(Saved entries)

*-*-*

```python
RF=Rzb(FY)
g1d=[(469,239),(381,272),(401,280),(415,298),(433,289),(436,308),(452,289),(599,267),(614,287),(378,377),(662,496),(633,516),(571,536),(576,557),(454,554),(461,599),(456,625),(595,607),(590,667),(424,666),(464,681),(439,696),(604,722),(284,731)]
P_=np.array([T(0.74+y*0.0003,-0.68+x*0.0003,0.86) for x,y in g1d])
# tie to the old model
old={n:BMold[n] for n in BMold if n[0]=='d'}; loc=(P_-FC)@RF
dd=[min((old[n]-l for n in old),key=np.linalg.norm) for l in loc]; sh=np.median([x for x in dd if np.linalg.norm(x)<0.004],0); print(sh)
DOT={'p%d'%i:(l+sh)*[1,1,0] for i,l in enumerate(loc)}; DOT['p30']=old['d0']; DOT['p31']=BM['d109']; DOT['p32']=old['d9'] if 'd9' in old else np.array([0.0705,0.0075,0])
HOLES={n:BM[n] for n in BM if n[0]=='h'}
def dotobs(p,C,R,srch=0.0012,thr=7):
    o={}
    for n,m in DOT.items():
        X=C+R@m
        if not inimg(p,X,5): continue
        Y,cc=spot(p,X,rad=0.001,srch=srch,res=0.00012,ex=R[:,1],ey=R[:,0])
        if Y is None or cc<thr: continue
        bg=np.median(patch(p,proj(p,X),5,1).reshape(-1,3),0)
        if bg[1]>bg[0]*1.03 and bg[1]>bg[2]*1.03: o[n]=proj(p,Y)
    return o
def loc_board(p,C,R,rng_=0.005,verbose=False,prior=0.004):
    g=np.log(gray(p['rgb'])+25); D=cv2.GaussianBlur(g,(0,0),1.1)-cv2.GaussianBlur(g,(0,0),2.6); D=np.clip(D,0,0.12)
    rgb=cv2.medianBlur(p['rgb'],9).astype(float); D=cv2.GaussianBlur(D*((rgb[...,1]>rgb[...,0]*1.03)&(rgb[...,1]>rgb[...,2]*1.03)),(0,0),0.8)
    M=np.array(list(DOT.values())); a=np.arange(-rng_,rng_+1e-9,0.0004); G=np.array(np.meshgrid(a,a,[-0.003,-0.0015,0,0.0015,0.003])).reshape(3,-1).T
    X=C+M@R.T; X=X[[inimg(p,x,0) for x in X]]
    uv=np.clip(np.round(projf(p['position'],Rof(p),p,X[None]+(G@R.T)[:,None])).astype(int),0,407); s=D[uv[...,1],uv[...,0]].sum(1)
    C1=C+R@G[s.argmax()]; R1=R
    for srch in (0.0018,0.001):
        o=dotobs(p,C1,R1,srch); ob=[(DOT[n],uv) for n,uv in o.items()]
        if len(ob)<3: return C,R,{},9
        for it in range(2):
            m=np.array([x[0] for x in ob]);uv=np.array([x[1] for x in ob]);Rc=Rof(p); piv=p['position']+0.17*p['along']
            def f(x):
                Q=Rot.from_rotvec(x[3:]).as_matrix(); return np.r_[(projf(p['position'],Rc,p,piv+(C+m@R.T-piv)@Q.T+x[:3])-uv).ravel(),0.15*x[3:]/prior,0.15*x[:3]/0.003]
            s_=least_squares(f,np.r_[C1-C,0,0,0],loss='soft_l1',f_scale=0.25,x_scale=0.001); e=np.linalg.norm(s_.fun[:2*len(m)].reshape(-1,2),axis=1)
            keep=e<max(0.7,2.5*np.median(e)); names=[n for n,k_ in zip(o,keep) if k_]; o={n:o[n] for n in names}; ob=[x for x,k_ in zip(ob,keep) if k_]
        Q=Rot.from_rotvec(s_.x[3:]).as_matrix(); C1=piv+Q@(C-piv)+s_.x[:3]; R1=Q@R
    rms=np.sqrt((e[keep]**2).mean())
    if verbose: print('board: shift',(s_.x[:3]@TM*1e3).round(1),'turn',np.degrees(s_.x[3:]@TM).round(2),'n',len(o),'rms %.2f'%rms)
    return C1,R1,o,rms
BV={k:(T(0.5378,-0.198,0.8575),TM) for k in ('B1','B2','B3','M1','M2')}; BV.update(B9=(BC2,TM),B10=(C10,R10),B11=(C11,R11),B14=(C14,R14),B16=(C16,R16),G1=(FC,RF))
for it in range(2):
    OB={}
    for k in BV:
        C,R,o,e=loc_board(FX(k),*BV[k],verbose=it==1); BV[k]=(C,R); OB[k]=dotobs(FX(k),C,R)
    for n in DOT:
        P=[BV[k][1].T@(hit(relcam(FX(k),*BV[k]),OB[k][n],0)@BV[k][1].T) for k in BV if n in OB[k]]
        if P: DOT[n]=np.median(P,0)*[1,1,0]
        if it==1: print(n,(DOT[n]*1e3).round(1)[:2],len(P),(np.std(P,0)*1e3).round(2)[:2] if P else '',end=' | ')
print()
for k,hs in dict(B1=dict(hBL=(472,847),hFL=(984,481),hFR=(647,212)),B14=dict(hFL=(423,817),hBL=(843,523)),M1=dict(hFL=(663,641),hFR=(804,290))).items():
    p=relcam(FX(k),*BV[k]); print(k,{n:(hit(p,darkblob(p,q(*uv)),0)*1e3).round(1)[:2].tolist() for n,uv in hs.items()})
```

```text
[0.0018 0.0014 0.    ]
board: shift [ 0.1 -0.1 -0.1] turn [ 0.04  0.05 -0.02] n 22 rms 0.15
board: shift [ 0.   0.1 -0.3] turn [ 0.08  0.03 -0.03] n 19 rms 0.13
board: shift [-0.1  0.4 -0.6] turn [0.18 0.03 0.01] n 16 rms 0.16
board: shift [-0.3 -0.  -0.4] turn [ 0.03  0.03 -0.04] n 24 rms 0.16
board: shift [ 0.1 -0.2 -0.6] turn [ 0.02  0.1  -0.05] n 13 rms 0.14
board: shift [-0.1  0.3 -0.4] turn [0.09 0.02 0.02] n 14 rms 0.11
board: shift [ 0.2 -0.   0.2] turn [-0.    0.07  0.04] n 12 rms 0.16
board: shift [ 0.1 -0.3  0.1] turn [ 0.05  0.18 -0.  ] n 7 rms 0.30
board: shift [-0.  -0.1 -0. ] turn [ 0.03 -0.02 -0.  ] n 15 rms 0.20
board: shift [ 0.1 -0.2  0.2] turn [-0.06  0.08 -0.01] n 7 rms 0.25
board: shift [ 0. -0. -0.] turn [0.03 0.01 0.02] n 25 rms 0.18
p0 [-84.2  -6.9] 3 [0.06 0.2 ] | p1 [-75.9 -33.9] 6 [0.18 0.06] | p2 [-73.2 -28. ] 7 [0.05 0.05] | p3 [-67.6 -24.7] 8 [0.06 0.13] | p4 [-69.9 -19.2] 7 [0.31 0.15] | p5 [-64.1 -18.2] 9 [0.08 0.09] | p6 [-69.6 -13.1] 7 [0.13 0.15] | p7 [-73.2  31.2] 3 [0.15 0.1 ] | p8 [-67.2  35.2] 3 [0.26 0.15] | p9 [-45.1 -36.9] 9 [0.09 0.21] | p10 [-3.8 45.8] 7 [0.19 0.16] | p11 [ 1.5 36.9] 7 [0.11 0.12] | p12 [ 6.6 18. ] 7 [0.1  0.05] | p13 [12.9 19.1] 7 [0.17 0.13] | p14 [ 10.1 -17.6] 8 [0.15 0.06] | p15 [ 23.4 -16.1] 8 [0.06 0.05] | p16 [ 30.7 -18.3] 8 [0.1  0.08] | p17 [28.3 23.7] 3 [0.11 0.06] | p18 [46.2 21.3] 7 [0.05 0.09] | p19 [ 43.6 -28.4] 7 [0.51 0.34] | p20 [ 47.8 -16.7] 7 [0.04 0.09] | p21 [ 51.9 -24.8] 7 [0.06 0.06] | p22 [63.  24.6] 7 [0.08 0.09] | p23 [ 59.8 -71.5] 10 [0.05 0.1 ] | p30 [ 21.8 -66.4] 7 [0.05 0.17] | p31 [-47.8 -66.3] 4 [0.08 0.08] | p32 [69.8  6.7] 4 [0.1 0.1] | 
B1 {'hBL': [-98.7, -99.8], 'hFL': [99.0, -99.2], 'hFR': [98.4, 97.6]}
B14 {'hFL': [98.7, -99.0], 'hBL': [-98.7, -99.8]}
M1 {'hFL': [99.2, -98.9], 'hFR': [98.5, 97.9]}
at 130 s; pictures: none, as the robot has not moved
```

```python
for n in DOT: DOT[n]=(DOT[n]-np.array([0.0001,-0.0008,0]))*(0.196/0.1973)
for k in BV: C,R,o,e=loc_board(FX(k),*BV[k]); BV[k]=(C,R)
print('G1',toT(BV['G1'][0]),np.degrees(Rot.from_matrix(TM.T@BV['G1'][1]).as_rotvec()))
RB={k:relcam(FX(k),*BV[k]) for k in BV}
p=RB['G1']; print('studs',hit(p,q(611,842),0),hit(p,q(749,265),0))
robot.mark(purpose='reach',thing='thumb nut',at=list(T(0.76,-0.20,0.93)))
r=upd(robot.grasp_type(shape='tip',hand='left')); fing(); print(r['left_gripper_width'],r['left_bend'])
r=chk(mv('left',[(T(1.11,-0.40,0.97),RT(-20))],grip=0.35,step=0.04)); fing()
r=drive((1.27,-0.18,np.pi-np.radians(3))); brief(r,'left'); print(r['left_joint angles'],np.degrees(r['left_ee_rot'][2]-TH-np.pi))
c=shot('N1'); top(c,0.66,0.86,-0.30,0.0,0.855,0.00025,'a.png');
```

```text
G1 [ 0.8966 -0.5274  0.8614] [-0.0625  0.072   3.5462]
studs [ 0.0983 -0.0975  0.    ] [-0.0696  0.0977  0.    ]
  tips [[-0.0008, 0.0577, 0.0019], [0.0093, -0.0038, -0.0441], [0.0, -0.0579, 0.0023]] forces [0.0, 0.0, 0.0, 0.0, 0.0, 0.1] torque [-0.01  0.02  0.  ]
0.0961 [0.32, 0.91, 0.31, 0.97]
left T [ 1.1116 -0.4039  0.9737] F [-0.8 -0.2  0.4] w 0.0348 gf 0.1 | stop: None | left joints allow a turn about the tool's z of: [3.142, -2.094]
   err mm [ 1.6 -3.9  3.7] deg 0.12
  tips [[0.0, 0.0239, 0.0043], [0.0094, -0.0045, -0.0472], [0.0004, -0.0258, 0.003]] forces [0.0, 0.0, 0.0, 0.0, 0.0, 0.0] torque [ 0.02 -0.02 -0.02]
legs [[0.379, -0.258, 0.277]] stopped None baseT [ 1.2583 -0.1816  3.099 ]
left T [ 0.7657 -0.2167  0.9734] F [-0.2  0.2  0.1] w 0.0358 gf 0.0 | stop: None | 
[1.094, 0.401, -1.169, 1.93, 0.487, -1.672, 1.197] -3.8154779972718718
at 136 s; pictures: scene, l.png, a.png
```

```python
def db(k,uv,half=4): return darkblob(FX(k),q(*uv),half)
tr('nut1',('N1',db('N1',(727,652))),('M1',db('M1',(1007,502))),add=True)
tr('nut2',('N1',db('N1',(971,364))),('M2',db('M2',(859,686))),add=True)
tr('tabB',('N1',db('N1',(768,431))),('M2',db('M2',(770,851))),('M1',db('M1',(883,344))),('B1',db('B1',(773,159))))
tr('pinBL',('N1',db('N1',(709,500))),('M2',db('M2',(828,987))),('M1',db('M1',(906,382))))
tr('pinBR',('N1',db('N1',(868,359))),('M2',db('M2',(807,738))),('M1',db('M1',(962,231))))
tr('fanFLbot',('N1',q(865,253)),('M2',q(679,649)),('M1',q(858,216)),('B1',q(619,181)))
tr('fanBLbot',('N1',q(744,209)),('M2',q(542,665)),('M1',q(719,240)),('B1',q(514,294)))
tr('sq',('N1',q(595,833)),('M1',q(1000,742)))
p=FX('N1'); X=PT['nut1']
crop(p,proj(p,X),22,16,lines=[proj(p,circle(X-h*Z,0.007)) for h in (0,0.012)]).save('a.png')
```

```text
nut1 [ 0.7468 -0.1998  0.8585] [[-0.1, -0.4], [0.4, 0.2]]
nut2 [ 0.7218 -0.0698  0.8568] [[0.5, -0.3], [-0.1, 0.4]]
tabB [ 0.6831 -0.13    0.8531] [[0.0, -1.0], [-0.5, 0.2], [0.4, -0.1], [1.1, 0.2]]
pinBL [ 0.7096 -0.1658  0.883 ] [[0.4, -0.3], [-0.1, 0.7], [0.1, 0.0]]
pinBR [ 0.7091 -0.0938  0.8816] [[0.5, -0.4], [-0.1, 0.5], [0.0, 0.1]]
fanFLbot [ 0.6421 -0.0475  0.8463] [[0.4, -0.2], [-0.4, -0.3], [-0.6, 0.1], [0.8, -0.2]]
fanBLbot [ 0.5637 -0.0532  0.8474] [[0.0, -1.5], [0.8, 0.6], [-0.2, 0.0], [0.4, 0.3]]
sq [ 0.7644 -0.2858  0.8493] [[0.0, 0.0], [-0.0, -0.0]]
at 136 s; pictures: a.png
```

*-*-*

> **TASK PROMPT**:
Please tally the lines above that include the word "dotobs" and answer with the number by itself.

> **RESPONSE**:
3